5.   ADDITIONAL NEGATIVE COVENANTS

     5.1  CONSOLIDATION, MERGER, DISSOLUTION, AND SALE OF ASSETS. (a) Borrower
shall not: (i) directly or indirectly merge into or with or consolidate with any
other entity or permit any other entity to merge into or with or consolidate
with it,  (ii) sell, assign, transfer, abandon or otherwise dispose of
substantially all of its assets or (iii) wind up, liquidate or dissolve or
otherwise fail to maintain its existence.

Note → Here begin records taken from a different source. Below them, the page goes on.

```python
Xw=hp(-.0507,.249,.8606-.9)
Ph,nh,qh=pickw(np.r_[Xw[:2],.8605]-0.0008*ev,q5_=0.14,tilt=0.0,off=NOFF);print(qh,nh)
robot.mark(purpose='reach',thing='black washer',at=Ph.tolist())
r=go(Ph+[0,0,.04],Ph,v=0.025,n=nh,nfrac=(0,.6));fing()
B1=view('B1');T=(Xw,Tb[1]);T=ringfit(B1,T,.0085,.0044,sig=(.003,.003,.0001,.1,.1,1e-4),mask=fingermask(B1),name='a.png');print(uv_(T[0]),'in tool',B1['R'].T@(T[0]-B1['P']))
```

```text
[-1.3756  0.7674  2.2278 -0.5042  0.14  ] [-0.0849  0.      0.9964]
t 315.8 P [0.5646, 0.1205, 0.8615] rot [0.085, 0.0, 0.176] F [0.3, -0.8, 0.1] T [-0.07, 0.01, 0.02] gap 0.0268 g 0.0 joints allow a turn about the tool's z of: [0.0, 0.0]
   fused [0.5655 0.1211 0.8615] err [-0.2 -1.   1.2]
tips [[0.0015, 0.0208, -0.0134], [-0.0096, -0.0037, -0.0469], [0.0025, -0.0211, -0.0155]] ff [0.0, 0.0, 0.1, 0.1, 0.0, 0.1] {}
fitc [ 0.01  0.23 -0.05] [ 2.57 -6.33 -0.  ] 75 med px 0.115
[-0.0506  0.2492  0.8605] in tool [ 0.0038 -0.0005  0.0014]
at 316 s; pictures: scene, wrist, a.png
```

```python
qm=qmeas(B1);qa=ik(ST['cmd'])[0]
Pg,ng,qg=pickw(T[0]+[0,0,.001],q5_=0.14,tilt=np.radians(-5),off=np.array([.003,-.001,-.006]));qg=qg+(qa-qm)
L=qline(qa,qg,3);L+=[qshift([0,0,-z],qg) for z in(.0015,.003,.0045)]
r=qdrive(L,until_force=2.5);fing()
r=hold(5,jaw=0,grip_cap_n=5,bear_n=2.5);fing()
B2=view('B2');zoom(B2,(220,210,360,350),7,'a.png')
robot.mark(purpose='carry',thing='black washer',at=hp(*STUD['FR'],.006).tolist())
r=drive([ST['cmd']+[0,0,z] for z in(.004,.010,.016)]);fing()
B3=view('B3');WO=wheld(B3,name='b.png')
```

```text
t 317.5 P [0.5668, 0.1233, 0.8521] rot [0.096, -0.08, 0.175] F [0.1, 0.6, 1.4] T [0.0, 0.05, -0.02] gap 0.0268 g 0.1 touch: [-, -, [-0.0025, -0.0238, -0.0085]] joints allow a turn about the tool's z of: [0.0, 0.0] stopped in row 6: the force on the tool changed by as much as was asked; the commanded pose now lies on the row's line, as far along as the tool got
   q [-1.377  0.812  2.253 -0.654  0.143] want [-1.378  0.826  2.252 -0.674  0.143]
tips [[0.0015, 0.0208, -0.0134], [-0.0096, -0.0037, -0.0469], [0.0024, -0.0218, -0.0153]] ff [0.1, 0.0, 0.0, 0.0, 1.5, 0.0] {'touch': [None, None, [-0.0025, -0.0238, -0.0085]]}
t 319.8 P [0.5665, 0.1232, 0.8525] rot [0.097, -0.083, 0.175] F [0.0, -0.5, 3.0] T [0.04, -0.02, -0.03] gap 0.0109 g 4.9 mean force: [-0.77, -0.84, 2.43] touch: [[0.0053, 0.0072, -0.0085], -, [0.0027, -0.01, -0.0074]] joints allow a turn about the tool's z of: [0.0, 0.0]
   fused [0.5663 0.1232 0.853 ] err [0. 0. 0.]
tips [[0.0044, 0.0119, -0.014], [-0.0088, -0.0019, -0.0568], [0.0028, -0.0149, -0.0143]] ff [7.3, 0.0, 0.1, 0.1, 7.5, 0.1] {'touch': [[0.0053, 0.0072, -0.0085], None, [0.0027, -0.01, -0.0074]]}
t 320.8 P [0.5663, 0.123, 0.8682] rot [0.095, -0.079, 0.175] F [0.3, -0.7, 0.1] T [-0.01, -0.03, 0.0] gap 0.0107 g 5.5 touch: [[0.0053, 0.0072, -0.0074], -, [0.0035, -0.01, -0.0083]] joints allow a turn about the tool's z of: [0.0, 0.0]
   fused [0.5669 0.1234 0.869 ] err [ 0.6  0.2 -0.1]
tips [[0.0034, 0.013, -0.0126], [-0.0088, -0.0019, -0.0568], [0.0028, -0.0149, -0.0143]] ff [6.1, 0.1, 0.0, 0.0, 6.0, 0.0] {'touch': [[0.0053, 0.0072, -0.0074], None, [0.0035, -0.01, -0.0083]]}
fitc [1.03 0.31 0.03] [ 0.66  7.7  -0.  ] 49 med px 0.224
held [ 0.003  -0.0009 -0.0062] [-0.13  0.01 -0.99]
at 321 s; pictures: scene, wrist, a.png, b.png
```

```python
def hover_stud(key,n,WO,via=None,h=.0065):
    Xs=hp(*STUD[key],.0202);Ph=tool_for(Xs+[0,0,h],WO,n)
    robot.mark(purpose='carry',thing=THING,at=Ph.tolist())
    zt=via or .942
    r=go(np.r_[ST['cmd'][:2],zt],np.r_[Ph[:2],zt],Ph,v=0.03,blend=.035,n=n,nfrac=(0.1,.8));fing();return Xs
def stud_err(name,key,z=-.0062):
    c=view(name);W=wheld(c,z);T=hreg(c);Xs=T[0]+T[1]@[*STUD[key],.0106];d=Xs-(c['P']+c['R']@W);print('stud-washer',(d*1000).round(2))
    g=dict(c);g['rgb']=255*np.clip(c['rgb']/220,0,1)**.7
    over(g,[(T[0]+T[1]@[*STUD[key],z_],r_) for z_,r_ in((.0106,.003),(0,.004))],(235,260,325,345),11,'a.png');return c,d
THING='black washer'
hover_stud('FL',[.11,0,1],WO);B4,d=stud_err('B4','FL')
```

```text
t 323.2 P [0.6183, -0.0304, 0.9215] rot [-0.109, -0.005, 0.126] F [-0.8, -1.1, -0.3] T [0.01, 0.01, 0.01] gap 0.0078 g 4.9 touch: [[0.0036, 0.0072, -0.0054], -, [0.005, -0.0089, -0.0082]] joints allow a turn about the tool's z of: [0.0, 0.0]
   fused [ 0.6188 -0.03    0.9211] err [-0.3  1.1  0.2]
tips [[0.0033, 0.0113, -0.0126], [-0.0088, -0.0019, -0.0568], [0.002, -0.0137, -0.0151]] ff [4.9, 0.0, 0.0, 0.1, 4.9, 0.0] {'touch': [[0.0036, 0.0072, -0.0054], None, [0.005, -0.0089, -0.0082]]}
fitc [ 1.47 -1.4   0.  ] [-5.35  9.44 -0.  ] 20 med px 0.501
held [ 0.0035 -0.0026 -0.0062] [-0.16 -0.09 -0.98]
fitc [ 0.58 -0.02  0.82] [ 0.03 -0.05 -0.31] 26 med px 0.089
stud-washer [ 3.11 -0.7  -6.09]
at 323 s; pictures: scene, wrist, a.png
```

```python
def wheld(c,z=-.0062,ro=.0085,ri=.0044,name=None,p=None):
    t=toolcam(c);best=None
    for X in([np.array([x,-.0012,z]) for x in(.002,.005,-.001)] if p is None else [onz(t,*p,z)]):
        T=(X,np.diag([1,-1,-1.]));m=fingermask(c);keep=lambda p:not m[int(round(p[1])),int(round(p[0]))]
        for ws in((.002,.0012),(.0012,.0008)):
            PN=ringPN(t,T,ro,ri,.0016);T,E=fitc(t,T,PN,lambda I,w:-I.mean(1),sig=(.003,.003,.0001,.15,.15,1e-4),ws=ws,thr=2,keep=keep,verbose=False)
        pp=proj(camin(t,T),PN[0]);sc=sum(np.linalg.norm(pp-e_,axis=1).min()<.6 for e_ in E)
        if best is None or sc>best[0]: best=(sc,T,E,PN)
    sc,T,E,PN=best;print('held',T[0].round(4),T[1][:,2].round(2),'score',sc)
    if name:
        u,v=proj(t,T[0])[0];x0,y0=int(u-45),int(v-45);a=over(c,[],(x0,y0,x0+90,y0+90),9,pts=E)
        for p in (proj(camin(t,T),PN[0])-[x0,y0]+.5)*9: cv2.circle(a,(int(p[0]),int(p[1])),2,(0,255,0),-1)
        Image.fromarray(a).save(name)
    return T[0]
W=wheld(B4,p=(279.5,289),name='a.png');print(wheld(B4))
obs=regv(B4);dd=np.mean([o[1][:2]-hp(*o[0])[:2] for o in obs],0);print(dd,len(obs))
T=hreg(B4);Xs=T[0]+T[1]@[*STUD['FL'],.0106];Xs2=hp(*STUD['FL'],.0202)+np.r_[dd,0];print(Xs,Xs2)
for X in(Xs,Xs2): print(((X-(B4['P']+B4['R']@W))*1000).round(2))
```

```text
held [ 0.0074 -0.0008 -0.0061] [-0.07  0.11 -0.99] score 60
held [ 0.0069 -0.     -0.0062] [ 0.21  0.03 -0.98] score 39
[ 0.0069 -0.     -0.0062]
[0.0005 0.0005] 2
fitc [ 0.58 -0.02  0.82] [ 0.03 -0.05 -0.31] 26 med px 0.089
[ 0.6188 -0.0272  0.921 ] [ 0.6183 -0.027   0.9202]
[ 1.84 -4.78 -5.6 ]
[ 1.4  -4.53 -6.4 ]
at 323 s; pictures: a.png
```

     (b) Other than in the ordinary course of business, Borrower shall not, and
shall not permit any of its subsidiaries to sell or otherwise dispose of any
substantial part of its assets or of any substantial part of its subsidiaries'
assets during any rolling twelve (12) month period, or enter into a sale and
leaseback of any substantial part of its properties; provided however, Borrower
may sell or otherwise dispose of a substantial part of its assets or assets of a
subsidiary as long as the proceeds from such sale in excess of a substantial
part of its assets are reinvested in Borrower or the subsidiary's business
within the 12 month period following such sale of assets, and if not so
reinvested then Borrower will make an offer on a pro rata basis with other
senior indebtedness, if any, to repay the Note, to the extent such proceeds are
not reinvested, at the Make-Whole Amount (as defined in the Note) from such
excess proceeds.  For the purpose of this covenant only, "SUBSTANTIAL PART"
refers to assets

                                        -5-

/Page

which constitute ten percent (10%) or more of the total assets of Borrower and
its subsidiaries on a consolidated basis (as of the end of the most recent
fiscal quarter at the time of calculation).

     5.2  USE OF LOAN.  Unless Lender otherwise consents, the Loan proceeds
shall be used only for any one or more of the following purposes: (a) to fund
the drilling of the New Wells and to conduct operations and pay expenses
relating to the New Wells, (b) to expand the gas gathering system relating to
the Project and to conduct operations and pay expenses related to the gathering
system, and (c) to lend funds to other participants in the Project for the
purposes noted in clauses (a) and (b) of this Section.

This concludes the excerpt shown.